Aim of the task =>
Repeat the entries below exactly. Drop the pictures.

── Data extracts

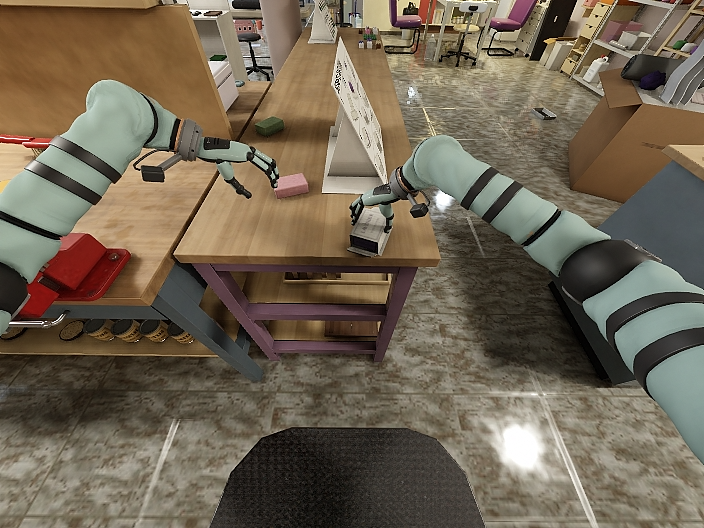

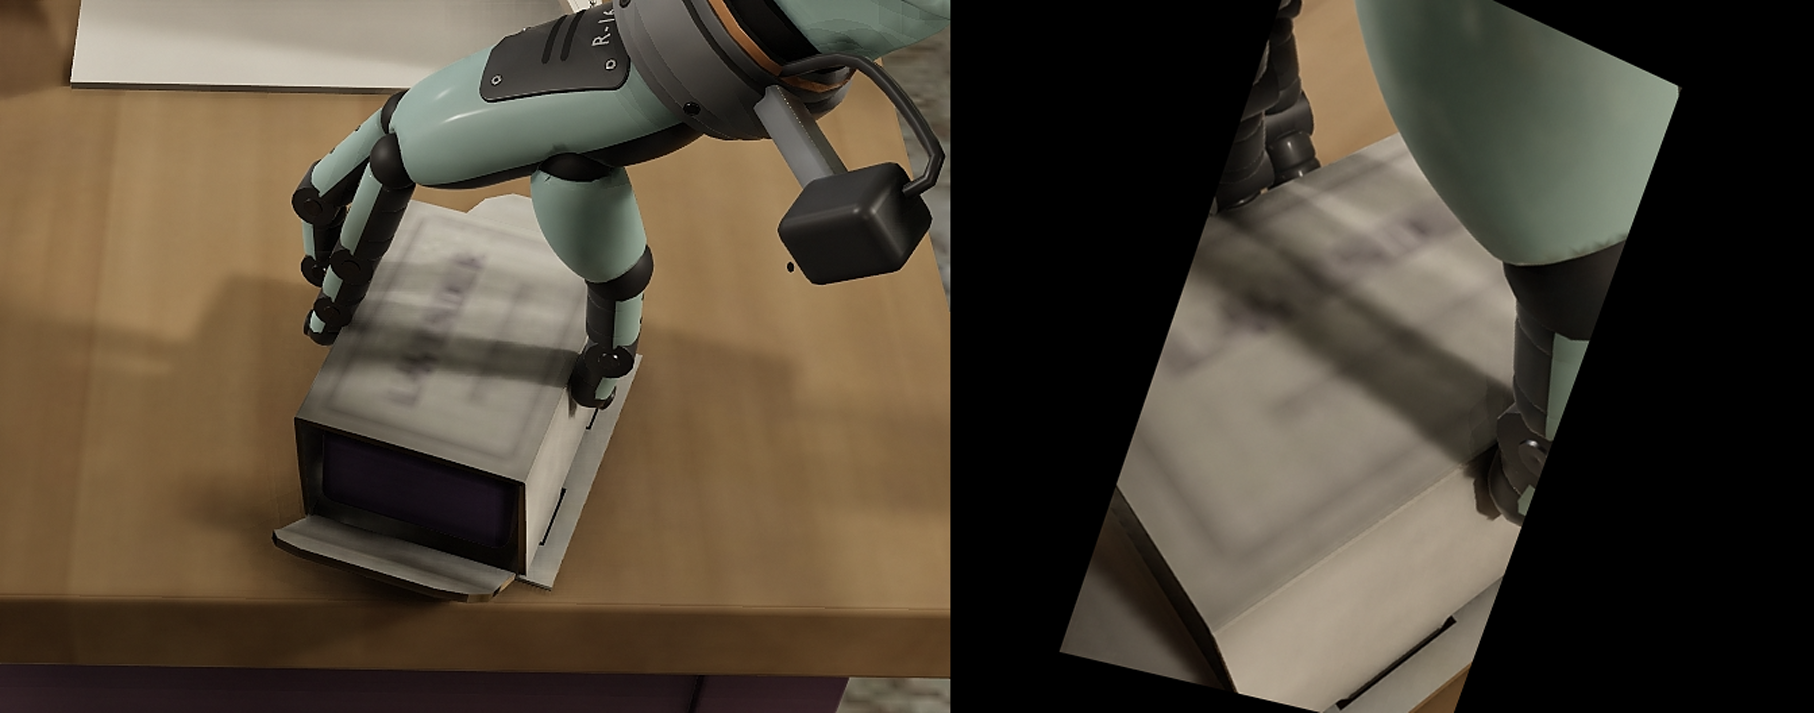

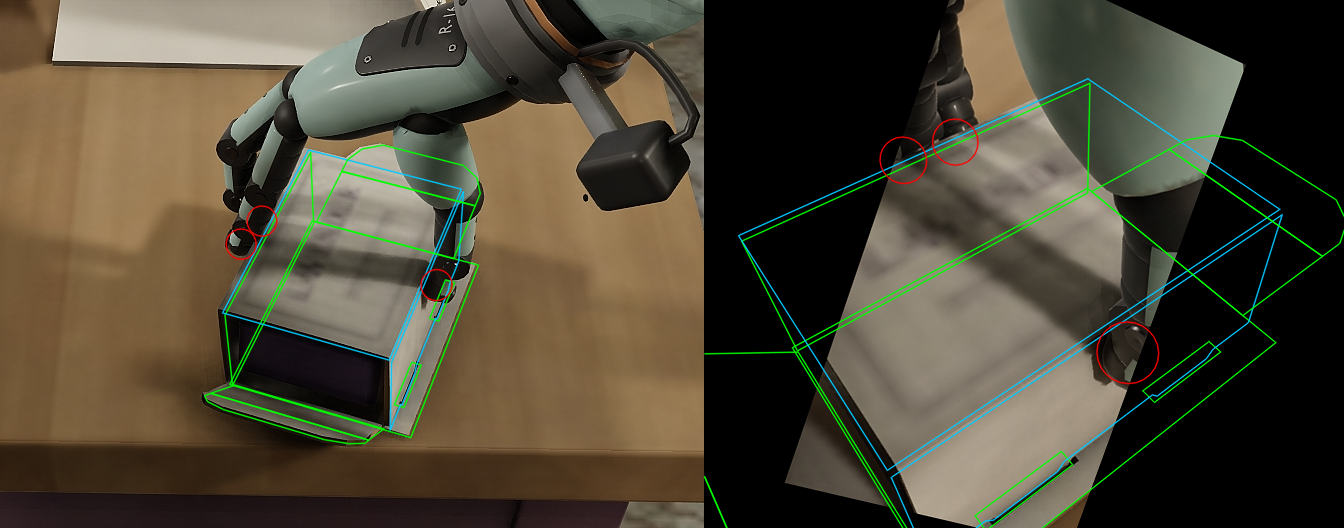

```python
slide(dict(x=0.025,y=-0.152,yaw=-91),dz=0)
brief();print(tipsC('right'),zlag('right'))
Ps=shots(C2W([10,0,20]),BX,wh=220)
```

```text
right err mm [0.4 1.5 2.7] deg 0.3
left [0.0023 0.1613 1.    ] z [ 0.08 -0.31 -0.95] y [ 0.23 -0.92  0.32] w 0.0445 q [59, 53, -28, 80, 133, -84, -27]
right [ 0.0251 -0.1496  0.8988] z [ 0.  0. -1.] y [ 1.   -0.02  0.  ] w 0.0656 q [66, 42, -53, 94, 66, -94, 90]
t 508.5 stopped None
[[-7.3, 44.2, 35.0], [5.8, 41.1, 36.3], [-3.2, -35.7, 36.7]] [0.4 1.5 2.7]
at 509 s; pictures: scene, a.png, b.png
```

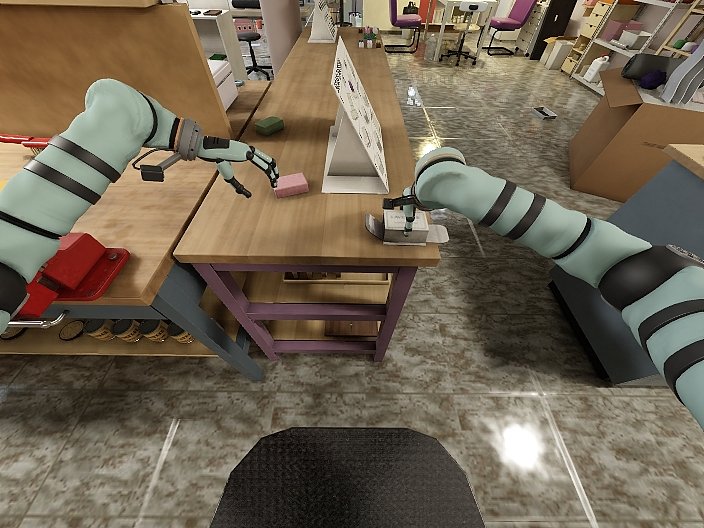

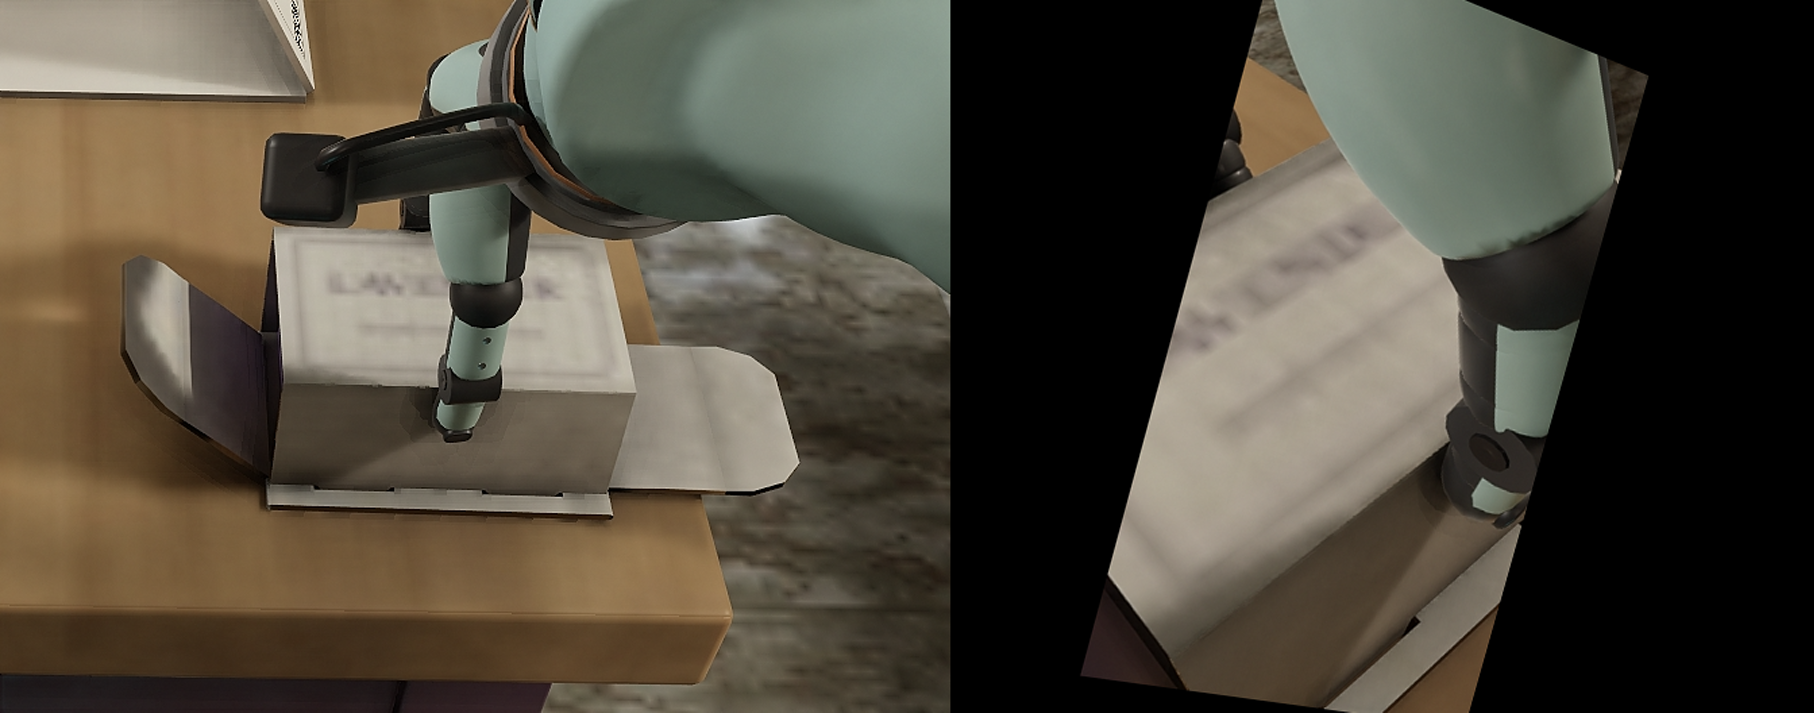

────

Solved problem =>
```python
slide(dict(x=0.025,y=-0.152,yaw=-91),dz=0)
brief();print(tipsC('right'),zlag('right'))
Ps=shots(C2W([10,0,20]),BX,wh=220)
```

```text
right err mm [0.4 1.5 2.7] deg 0.3
left [0.0023 0.1613 1.    ] z [ 0.08 -0.31 -0.95] y [ 0.23 -0.92  0.32] w 0.0445 q [59, 53, -28, 80, 133, -84, -27]
right [ 0.0251 -0.1496  0.8988] z [ 0.  0. -1.] y [ 1.   -0.02  0.  ] w 0.0656 q [66, 42, -53, 94, 66, -94, 90]
t 508.5 stopped None
[[-7.3, 44.2, 35.0], [5.8, 41.1, 36.3], [-3.2, -35.7, 36.7]] [0.4 1.5 2.7]
at 509 s; pictures: scene, a.png, b.png
```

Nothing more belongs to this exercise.